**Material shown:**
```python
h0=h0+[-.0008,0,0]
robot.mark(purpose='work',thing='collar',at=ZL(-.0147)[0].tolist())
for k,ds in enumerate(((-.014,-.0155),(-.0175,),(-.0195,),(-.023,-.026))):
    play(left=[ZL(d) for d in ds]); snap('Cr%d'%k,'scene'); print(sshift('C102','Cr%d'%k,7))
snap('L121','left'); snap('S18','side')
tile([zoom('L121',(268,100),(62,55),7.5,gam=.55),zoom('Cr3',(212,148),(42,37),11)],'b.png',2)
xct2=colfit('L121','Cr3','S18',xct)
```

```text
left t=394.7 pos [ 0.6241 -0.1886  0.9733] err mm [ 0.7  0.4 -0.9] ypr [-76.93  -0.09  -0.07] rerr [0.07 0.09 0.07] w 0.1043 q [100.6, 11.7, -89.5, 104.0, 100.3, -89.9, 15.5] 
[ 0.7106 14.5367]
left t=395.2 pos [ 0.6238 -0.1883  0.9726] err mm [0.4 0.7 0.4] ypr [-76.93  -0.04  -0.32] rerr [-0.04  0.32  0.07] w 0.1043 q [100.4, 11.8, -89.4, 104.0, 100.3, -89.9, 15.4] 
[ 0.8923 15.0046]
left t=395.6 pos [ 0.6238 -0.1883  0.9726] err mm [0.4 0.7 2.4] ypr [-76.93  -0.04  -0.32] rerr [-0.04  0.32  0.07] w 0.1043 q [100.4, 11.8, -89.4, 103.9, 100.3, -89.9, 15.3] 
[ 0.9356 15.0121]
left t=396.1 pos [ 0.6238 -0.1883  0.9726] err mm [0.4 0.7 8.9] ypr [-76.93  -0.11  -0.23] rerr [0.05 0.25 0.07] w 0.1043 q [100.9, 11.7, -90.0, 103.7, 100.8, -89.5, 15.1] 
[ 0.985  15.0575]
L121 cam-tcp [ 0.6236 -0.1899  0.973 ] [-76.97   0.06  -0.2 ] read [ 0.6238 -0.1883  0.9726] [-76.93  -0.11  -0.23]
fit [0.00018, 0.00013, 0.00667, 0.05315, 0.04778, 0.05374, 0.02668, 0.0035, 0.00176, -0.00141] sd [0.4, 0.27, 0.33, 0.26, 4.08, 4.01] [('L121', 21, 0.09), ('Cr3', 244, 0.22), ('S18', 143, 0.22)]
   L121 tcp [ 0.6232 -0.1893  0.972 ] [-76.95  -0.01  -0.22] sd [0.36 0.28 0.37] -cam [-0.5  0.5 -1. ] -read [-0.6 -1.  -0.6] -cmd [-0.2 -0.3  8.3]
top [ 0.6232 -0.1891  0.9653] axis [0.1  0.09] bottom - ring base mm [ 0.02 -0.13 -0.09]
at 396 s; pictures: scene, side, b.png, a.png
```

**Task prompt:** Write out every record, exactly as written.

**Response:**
```python
h0=h0+[-.0008,0,0]
robot.mark(purpose='work',thing='collar',at=ZL(-.0147)[0].tolist())
for k,ds in enumerate(((-.014,-.0155),(-.0175,),(-.0195,),(-.023,-.026))):
    play(left=[ZL(d) for d in ds]); snap('Cr%d'%k,'scene'); print(sshift('C102','Cr%d'%k,7))
snap('L121','left'); snap('S18','side')
tile([zoom('L121',(268,100),(62,55),7.5,gam=.55),zoom('Cr3',(212,148),(42,37),11)],'b.png',2)
xct2=colfit('L121','Cr3','S18',xct)
```

```text
left t=394.7 pos [ 0.6241 -0.1886  0.9733] err mm [ 0.7  0.4 -0.9] ypr [-76.93  -0.09  -0.07] rerr [0.07 0.09 0.07] w 0.1043 q [100.6, 11.7, -89.5, 104.0, 100.3, -89.9, 15.5] 
[ 0.7106 14.5367]
left t=395.2 pos [ 0.6238 -0.1883  0.9726] err mm [0.4 0.7 0.4] ypr [-76.93  -0.04  -0.32] rerr [-0.04  0.32  0.07] w 0.1043 q [100.4, 11.8, -89.4, 104.0, 100.3, -89.9, 15.4] 
[ 0.8923 15.0046]
left t=395.6 pos [ 0.6238 -0.1883  0.9726] err mm [0.4 0.7 2.4] ypr [-76.93  -0.04  -0.32] rerr [-0.04  0.32  0.07] w 0.1043 q [100.4, 11.8, -89.4, 103.9, 100.3, -89.9, 15.3] 
[ 0.9356 15.0121]
left t=396.1 pos [ 0.6238 -0.1883  0.9726] err mm [0.4 0.7 8.9] ypr [-76.93  -0.11  -0.23] rerr [0.05 0.25 0.07] w 0.1043 q [100.9, 11.7, -90.0, 103.7, 100.8, -89.5, 15.1] 
[ 0.985  15.0575]
L121 cam-tcp [ 0.6236 -0.1899  0.973 ] [-76.97   0.06  -0.2 ] read [ 0.6238 -0.1883  0.9726] [-76.93  -0.11  -0.23]
fit [0.00018, 0.00013, 0.00667, 0.05315, 0.04778, 0.05374, 0.02668, 0.0035, 0.00176, -0.00141] sd [0.4, 0.27, 0.33, 0.26, 4.08, 4.01] [('L121', 21, 0.09), ('Cr3', 244, 0.22), ('S18', 143, 0.22)]
   L121 tcp [ 0.6232 -0.1893  0.972 ] [-76.95  -0.01  -0.22] sd [0.36 0.28 0.37] -cam [-0.5  0.5 -1. ] -read [-0.6 -1.  -0.6] -cmd [-0.2 -0.3  8.3]
top [ 0.6232 -0.1891  0.9653] axis [0.1  0.09] bottom - ring base mm [ 0.02 -0.13 -0.09]
at 396 s; pictures: scene, side, b.png, a.png
```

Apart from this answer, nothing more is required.